I recommend this read to everyone. It reads like an easy novel, and might even appeal to the mature members of the younger crowd.
| By | (United States) - See all my reviews |
My wife bought this book because she loves to read about the sixties. She asked me to read it also, explaining I’d like it because it wasn’t cheesy, which is my main complaint with what I call “groupie books.” I have to admit, this is an accurate, fun, and touching account of the author’s experience.
Our granddaughter, age 16, stayed with us over Easter weekend. My wife encouraged her to read Blue Jean Baby. Here’s where the revenge comes in. Jenn was amazed at what a different life we baby boomers lived during our teen years. “You had to use pay phones?! No way!” “Guys moved out of the country to avoid going into the army?! No way!” “Girls couldn’t get birth control?! No way!” “Her mom could make her do that?! No way!” and so forth.

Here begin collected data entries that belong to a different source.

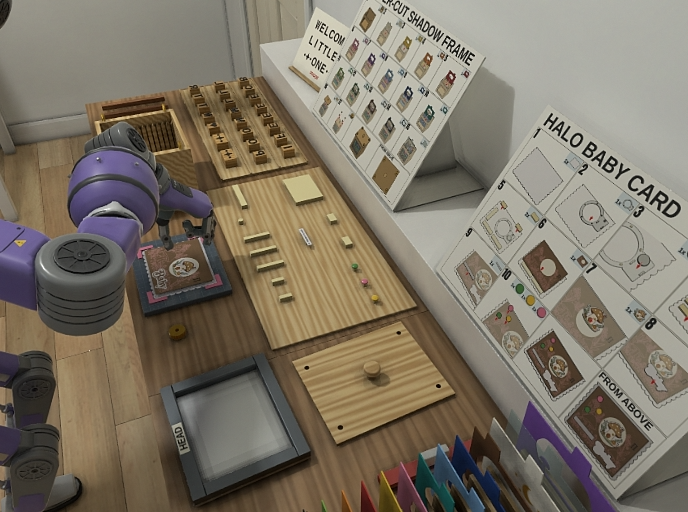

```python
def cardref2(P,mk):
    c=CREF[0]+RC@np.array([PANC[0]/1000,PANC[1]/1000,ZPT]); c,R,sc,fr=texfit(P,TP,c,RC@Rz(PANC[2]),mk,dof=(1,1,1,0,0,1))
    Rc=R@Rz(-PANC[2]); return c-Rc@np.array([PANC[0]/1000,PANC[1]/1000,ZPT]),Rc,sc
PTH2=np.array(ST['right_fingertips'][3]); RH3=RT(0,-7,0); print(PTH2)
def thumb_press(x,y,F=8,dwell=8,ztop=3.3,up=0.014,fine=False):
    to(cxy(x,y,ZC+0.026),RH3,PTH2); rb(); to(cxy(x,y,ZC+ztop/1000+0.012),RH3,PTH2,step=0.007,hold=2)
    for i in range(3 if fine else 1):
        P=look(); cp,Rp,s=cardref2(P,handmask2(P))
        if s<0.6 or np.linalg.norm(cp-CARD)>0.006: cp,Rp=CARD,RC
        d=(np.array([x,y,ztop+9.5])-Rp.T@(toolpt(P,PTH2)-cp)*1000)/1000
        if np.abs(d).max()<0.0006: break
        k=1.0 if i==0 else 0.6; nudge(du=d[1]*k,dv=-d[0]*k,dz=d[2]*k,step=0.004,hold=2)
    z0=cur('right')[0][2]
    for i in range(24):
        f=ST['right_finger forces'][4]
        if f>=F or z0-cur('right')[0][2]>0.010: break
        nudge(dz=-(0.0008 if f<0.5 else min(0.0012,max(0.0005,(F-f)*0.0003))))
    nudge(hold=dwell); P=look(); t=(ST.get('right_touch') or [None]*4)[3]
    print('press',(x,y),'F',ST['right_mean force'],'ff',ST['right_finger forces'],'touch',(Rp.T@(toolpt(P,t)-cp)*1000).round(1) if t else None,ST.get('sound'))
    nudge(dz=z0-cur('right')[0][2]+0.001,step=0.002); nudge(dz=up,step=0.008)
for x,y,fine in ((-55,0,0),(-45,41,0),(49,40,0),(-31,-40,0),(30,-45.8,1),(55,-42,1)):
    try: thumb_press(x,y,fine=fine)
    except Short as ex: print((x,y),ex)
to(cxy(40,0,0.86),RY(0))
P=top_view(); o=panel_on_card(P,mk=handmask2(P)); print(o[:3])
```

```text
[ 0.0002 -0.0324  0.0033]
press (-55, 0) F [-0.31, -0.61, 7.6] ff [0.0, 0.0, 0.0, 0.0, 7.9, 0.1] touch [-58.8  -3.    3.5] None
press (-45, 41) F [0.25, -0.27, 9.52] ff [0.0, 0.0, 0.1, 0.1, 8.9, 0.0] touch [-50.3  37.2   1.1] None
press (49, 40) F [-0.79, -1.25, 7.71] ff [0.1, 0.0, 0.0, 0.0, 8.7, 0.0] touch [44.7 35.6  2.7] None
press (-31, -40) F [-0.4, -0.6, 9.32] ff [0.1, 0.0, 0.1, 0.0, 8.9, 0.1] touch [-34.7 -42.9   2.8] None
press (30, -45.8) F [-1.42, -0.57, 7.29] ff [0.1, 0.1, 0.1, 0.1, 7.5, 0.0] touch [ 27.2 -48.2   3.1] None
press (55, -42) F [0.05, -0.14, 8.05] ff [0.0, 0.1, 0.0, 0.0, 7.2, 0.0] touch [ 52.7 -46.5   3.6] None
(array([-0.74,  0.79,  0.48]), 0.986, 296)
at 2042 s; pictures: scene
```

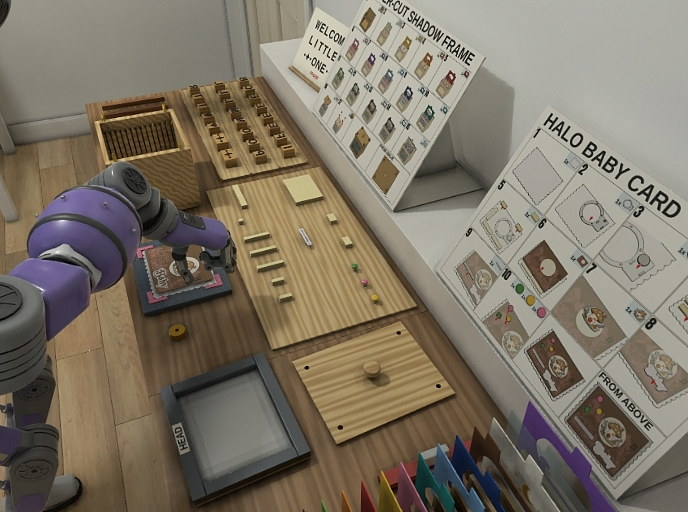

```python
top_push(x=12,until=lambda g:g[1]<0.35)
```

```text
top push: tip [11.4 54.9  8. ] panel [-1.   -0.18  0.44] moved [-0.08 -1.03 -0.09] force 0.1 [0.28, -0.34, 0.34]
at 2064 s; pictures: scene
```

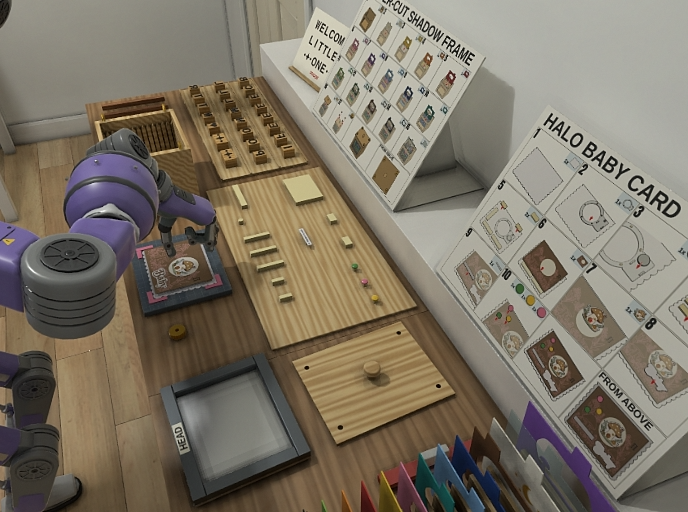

Yes Jenn, and other modern teens, we really did struggle along without the modern conveniences, and yes, our parents could make our lives a living hell. The world was in a police state known as Vietnam, and the soldiers didn’t receive special treatment, they were called baby-killers. Girls who had sex before marriage were considered cheap. Music was recorded on vinyl. Parents really could hit their kids, and on and on.
I won’t take up any more space with this. I hope you other baby boomers get the idea and, after reading this book yourselves, pass it on to children and grandchildren. Reliving the reality of the sixties can be a humbling experience.